Some parents give their teens things like a new computer or electronic gadgets to cheer them up. Or they give them extra money to spend however they want. This can bring temporary “happiness” and immediate attention from friends. But it doesn’t take long for that happiness to wear off.

What teens really need is a sense of purpose in life. They need to know that they are important, loved, and respected by their friends and family. They should participate in family business that affects them such as preparing meals, planning events, maintaining the home, or selecting what to buy. They feel like you respect them when you include them this way. They know that their purpose is to be a valued member of the family who can help make meaningful.
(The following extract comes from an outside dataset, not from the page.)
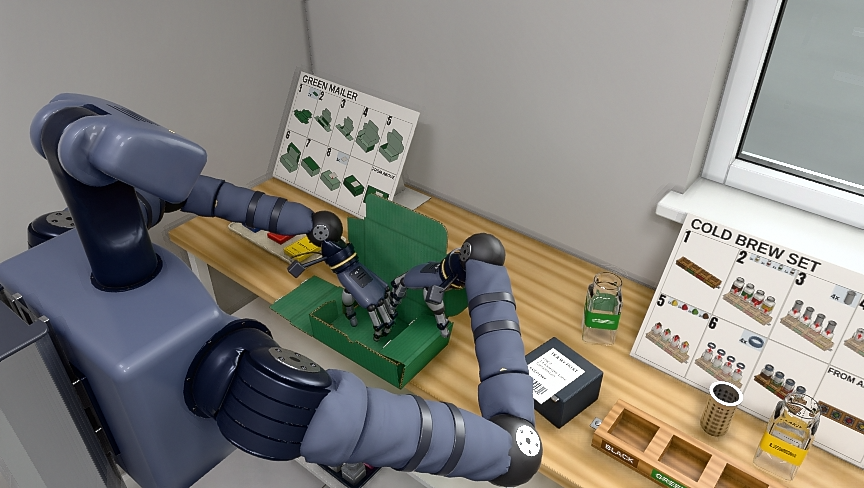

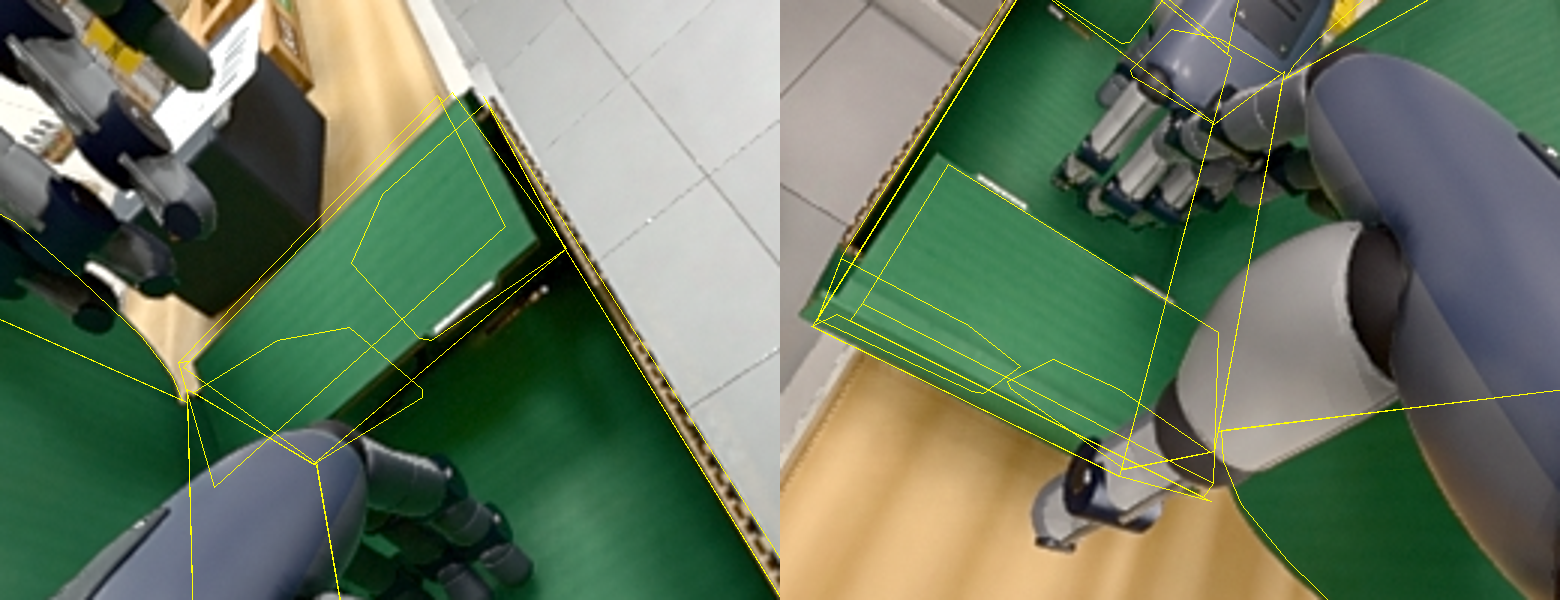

Teens need to feel empathy for others who are less fortunate. In general, adolescents are pretty much focused on themselves. This is natural and not something parents need to worry about. But parents can help them to see that there are others in the world, and that many people do not have their basic needs met. The best way for them to learn this is to witness their parents helping others by giving their time, energy, and money. Involving your teen in these activities can help them to focus on others, which will lead to feelings of self-worth and satisfaction.

Finally, teens need to understand that luck does not determine what happens to them—they need to know that hard work makes the difference. I have personally witnessed this in my classroom many, many times. It is the student who works the hardest who experiences the most success. Once they understand this concept, they feel a sense of control, which is extremely important for everyone—not just teens.

If you have a son or daughter who is feeling down about life, start off by giving them a hug and telling them how much you love them. Have a conversation to find out what is happening in their life. Most of the time, the feelings of despair are only temporary. Sometimes, though, they do not go away. In these cases, your child may be depressed and need professional help to regain a sense of hope for the future. Life can be tough for adolescents, but knowing that you are there for them makes it a lot easier.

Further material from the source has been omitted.